Le laboratoire spécialisé dans les traitements contre le diabète voit grand. Il compte ainsi doubler ses capacités de production pour répondre à une demande mondiale en pleine expansion. Selon la Fédération internationale du diabète, le nombre de personnes souffrant de cette maladie chronique dans le monde devrait passer de 537 à 783 millions entre 2021 et 2045. "La malbouffe et la sédentarité conduisent à une pandémie effroyable", lâche David Dester, vice-président projet au sein du laboratoire, cheville ouvrière du chantier, devant une quinzaine d'élus ayant bravé les frimas de ce mois de décembre, dans le cadre des sixièmes Rencontres cœur de ville (voir notre article du 11 décembre), pour mesurer l'étendue des travaux. Car tous ces maires sont confrontés à la question du foncier qui se fait de plus en plus rare pour accueillir de tels projets.

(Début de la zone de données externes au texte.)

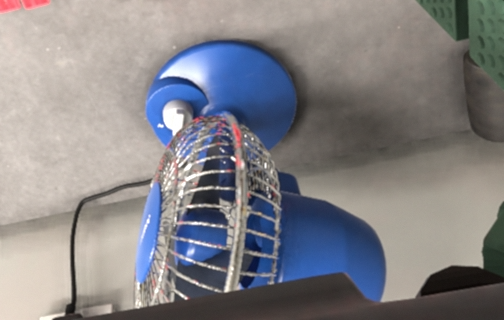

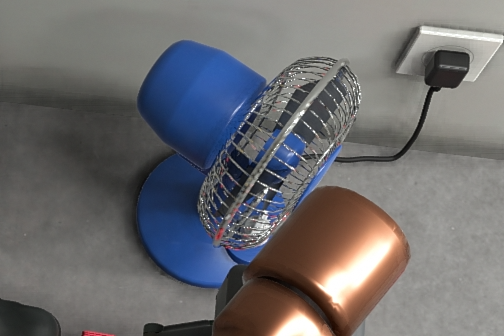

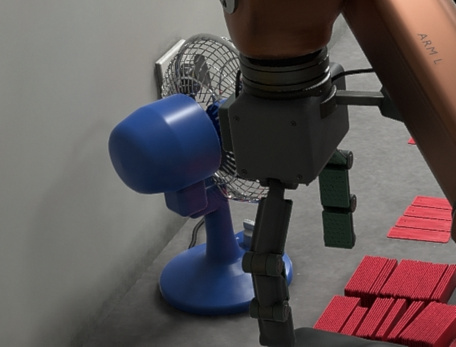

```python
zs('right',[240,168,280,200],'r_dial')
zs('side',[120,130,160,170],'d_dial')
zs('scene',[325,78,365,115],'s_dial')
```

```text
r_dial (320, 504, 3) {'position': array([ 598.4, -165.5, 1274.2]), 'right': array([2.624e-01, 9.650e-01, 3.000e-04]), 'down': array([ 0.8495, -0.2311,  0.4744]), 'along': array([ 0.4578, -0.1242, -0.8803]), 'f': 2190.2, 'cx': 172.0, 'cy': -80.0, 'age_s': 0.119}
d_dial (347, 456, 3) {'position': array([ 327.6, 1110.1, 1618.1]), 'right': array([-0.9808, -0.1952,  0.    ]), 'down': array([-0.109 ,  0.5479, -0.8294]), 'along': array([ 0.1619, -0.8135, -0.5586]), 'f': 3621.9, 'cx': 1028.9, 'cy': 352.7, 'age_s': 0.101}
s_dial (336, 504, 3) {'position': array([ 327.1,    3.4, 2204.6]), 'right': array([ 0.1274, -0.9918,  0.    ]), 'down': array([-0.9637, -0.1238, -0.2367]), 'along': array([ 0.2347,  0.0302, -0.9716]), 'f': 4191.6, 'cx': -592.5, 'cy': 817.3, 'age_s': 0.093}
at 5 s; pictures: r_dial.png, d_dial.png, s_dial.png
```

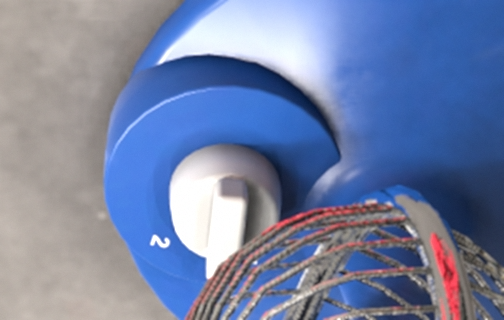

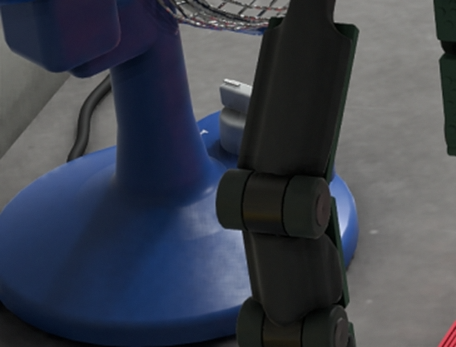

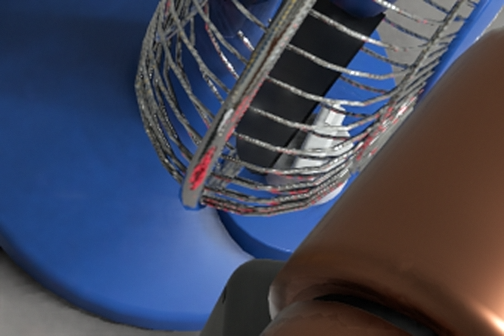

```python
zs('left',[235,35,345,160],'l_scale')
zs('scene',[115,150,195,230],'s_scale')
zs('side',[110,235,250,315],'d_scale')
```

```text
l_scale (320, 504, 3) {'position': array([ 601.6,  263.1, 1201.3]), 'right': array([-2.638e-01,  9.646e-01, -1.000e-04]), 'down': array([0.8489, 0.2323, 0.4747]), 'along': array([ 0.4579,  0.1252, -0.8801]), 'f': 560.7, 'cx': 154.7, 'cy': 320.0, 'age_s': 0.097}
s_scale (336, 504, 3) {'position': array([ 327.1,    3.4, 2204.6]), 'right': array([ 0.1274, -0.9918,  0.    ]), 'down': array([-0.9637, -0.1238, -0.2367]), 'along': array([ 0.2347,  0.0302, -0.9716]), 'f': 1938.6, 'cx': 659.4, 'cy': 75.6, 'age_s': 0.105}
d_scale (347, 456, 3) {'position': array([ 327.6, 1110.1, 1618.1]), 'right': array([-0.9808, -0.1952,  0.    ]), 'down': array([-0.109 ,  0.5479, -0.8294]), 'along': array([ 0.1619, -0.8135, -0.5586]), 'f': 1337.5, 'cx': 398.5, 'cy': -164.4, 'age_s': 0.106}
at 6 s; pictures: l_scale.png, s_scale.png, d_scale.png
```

Nouveaux bâtiments de produits finis, magasins logistiques, bâtiment de production stérile, extension d'un laboratoire, plateforme d'"utilité verte" avec panneaux solaires sur tous les bâtiments, nouveaux parkings, bureaux et restaurant d'entreprise : au terme des travaux, le site de Chartres devrait passer de 110.000m2 à 230.000 m2

Pousser les murs

"On va doubler la superficie actuelle du site de production, ce n'est pas facile, on n'a pas beaucoup d'avance en termes de foncier, alors il nous a fallu réfléchir à des choses innovantes", expose David Ester, devant les locaux du centre technique municipal, un local cédé par la métropole qui va permettre d'accueillir les véhicules des collaborateurs pendant les travaux afin de libérer un immense parking qui va servir à une extension.

La clé de la réussite de ce projet réside dans l'entente cordiale entre les acteurs économiques du territoire. Car il a fallu pousser les murs, faire de la place et inciter les entreprises présentes sur l'emprise à se déplacer. C'est le cas de la Quincaillerie beauceronne ou du japonais Asahi Diamond (spécialiste de la découpe de matériaux durs) qui était sur le point de fermer et a saisi l'opportunité pour se relancer dans un site flambant neuf situé à quelques centaines de mètres de là. Ou encore de Puig, emblème de la Cosmetic Valley, qui fabrique notamment les parfums de Paco Rabane. L'entreprise espagnole, qui loue les relations étroites nouées avec les autorités locales au fil du temps, va se déplacer dans le "jardin d'entreprises", la zone d'activités de 260 hectares située un peu plus à l'est de l'agglomération, à cheval sur Nogent-le-Phaye et Gellainville, qui concentre déjà quelque 8.000 emplois. L'opération déjà programmée a surtout connu un coup d'accélérateur. La signature officielle doit avoir lieu cette semaine. "Il faut se féliciter de l'écoute qu'ont eue les entreprises", se réjouit Didier Garnier, vice-président délégué de Chartres métropole, qui reconnaît que "ça a discuté gros sous". 

Attractivité

De son côté, la métropole n'a pas lésiné sur les moyens pour rendre le territoire attractif. En septembre 2025, une des lignes du nouveau bus à haut niveau de service (BHNS) reliera la gare et l'hôpital de Chartres en desservant l'usine de Novo Nordisk. Par ailleurs, une centrale de cogénération biomasse alimente un réseau de chaleur et produit de l'électricité redistribuée au réseau local. 

De son côté, Novo Nordisk se veut exemplaire en matière environnementale et promet de baisser sa consommation d'eau et d'atteindre la neutralité carbone d'ici 2030. Elle possède déjà sa propre chaudière biomasse. De quoi séduire les futurs candidats au recrutement. Novo Nordisk va avoir besoin d'opérateurs, de techniciens de maintenance, de coordinateurs qualité, d'ingénieurs, de chefs de projets… Pour l'accompagner, l'agglomération travaille déjà à un campus de formation dédié à la pharmacie et à la cosmétique, les deux filières ayant un tronc commun. Et elle va devoir s'atteler à la question du logement. "Il faut servir la cause des industriels, il va falloir que les communes dans un rayon de 10 km soient en capacité d'accueillir de nombreuses familles", souligne David Garnier. Même si "la loi ZAN vient un peu perturber les choses", glisse-t-il.